3D-print the protein of interest.
In this module, students learned how to export PDB files into STL files in order to 3D-print their chosen molecule.  Students measured the size of their proteins and calculated a scaling factor to make an approximately 5cm x 5cm x 5cm print-out. With Mr. Alkins’ guidance, students uploaded their STL files and submitted them for printing. 

Closing

After the basic VMD training and some practice visualizing their proteins of interest, each student prepared an oral presentation describing their protein ‘s conformation, folding domains, sequence homology among different species and mutation-associated human diseases. During the presentation, students also used the protein 3D-printout to point relevant folding domains and the location of mutations on the molecule.

Findings/assessment

The instructor and peer students evaluated each students’ presentation using a rubric evaluating Content, Effort, Originality and Visualization, with the last category being the one linked to the use of VMD.

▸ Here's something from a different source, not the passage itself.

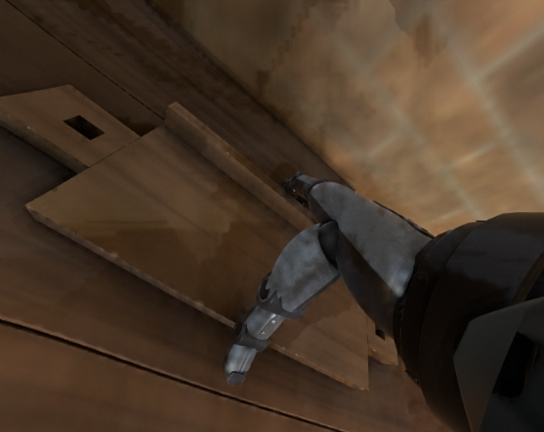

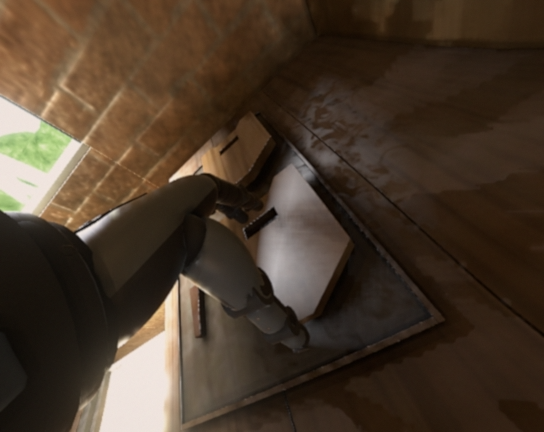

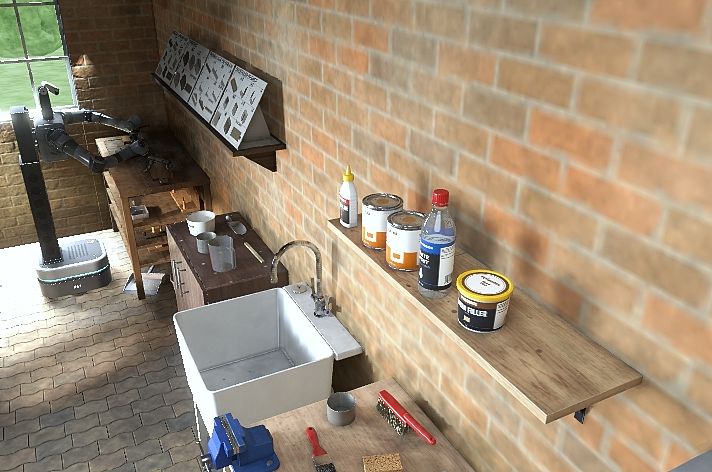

Accommodation/differentiation

Although no accommodation or differentiation was required during this instance of the course, students with visual impairment would benefit from the use of 3D printed structures, which allows them to understand the spatial representation of their protein through active tactile perception and haptic exploration.

Reflection

Reflection from instructor

The use of VMD and 3D printing allowed the instructor to teach students an in-depth analysis of atomic-scaled biomolecules. Via hands-on experience, students learned how to visualize and analyze biomolecules step by step, from learning the basic stabilizing atomic interactions between atoms to understanding the folding domains and conformational changes of proteins. In sum, the inclusion of these digital tools in the class environment boosted students’ learning by showing them how three-dimensional changes in the structure of biomolecules allow them to function efficiently.

Preparation time/materials

The VMD tutorial is adapted from https://www.ks.uiuc.edu/Training/Tutorials/vmd/tutorial-html/.

Benefits and challenges of the tool

Benefits: Gaining mastery of these tools empowers students to apply the acquired knowledge to future research projects.  
Challenges: Some of the challenges of the tool are related to PDB files with incomplete versions, students had to open several files to find one they could 3D-print. In addition, some STL files are too big (GB), forcing students to minimize the file size by taking the visualization as a Surface option with less detail.

Ease of use/ranking

Beginner to advanced

Reflection from students

Student comment from the ‘Course Evaluation Results’ of BME468 Spring 2019. 
Q: What are the major strengths of this course? 
A: The use of the VMD program and the critical thinking required in the later half of the class. I believe the group paper discussion and the individual presentations were particularly strong parts of the course which allowed students to communicate with others and learn what they might not know/think further about the topics of research.